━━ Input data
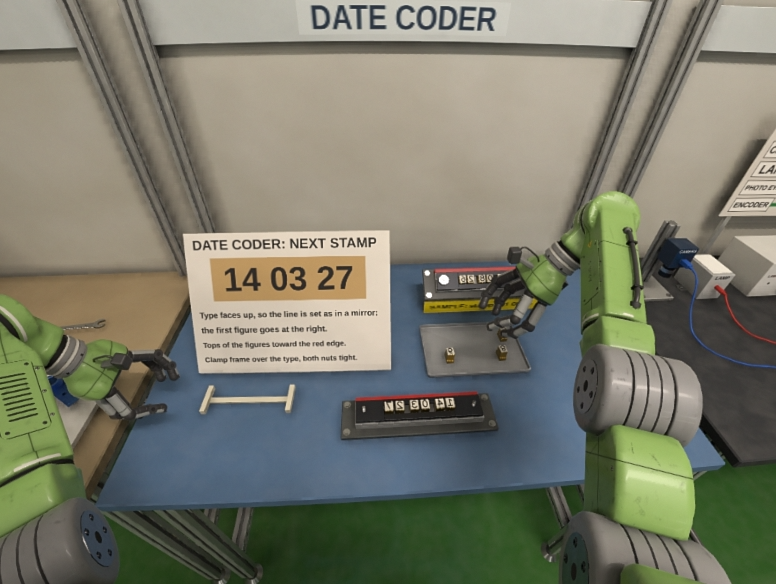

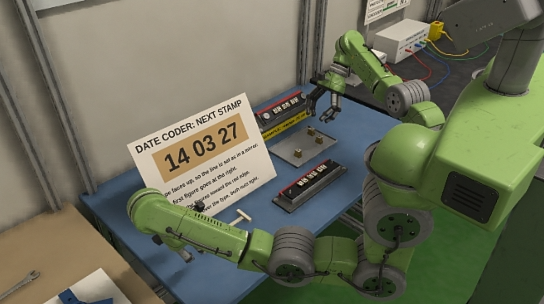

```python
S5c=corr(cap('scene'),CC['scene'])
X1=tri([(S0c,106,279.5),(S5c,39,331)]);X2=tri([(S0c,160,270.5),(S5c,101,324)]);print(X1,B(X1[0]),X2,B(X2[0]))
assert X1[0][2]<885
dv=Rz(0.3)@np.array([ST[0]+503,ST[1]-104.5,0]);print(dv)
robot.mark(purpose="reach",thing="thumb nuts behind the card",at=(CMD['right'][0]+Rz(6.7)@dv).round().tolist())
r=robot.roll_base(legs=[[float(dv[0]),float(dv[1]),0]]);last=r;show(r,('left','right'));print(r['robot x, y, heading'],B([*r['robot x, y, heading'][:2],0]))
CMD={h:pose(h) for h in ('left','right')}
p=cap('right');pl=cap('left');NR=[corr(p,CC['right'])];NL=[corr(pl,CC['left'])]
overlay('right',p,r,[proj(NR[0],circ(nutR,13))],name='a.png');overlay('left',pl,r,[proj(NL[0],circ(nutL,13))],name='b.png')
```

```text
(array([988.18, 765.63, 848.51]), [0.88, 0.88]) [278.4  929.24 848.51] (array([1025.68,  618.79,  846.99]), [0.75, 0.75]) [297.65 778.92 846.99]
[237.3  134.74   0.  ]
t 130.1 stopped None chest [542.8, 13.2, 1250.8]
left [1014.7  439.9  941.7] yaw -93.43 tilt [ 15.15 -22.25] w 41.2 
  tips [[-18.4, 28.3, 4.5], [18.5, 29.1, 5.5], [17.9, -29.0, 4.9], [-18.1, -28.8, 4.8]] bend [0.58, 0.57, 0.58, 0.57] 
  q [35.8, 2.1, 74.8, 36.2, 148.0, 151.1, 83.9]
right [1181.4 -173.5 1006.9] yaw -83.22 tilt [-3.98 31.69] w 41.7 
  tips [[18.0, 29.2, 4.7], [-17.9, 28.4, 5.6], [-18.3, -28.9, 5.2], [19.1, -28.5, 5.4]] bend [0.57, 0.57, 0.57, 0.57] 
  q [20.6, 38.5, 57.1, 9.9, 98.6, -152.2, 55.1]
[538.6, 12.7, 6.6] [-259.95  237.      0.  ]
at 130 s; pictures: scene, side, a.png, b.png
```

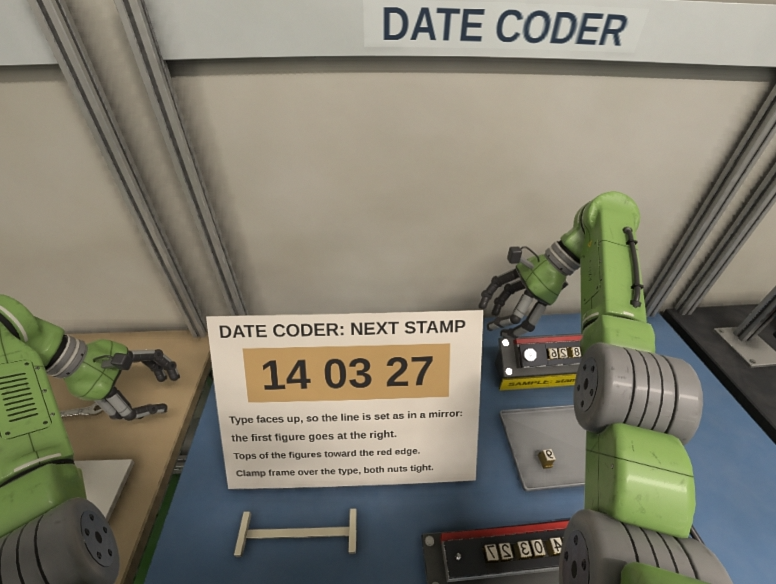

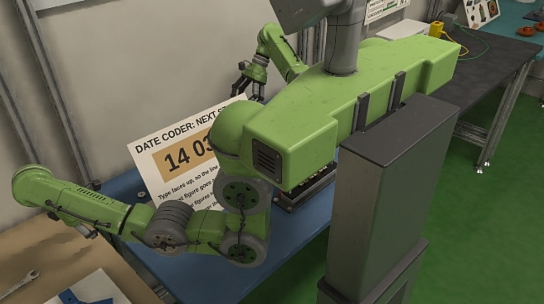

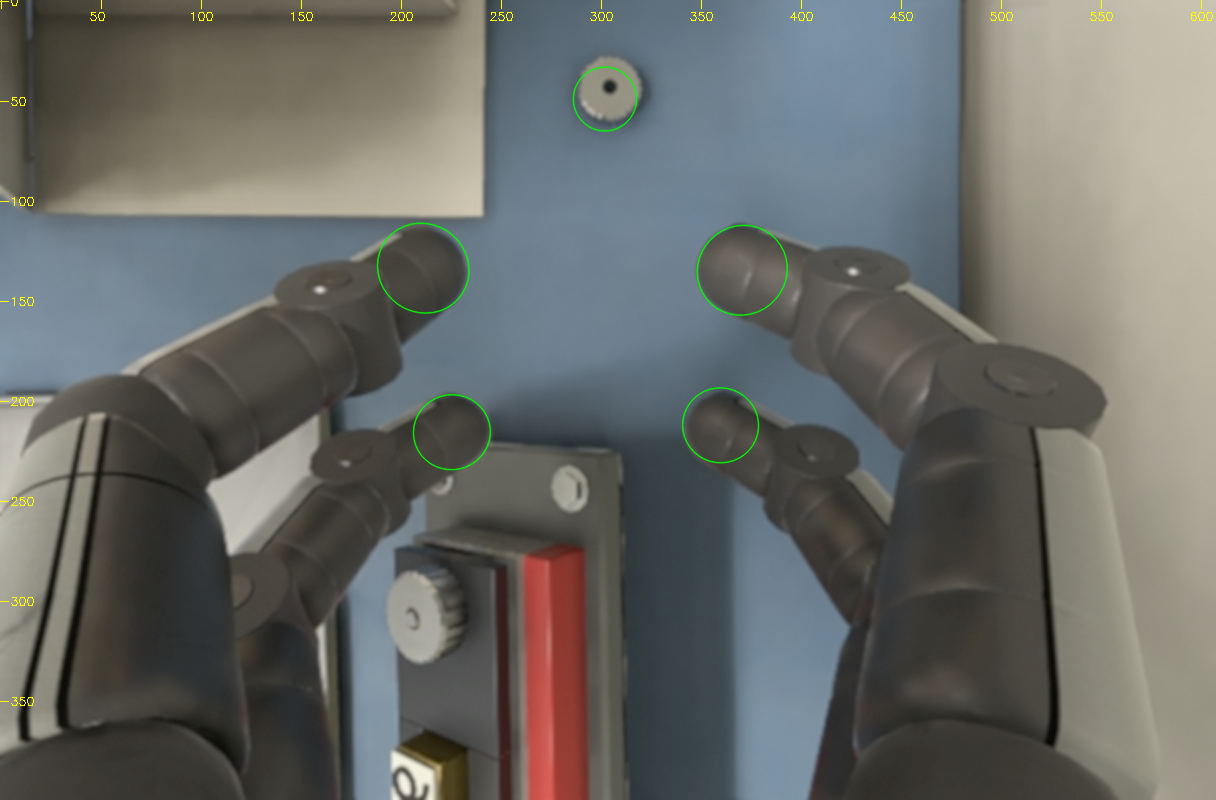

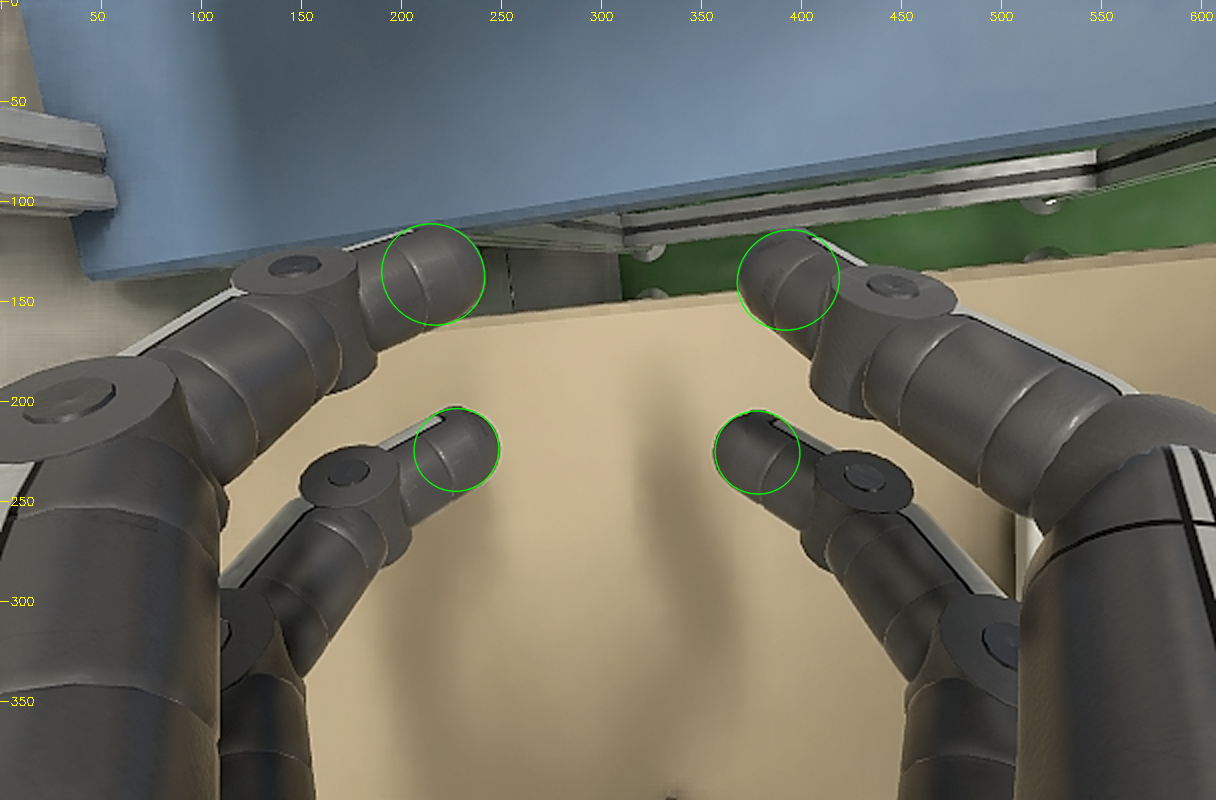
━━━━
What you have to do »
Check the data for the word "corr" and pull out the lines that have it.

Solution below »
S5c=corr(cap('scene'),CC['scene'])
p=cap('right');pl=cap('left');NR=[corr(p,CC['right'])];NL=[corr(pl,CC['left'])]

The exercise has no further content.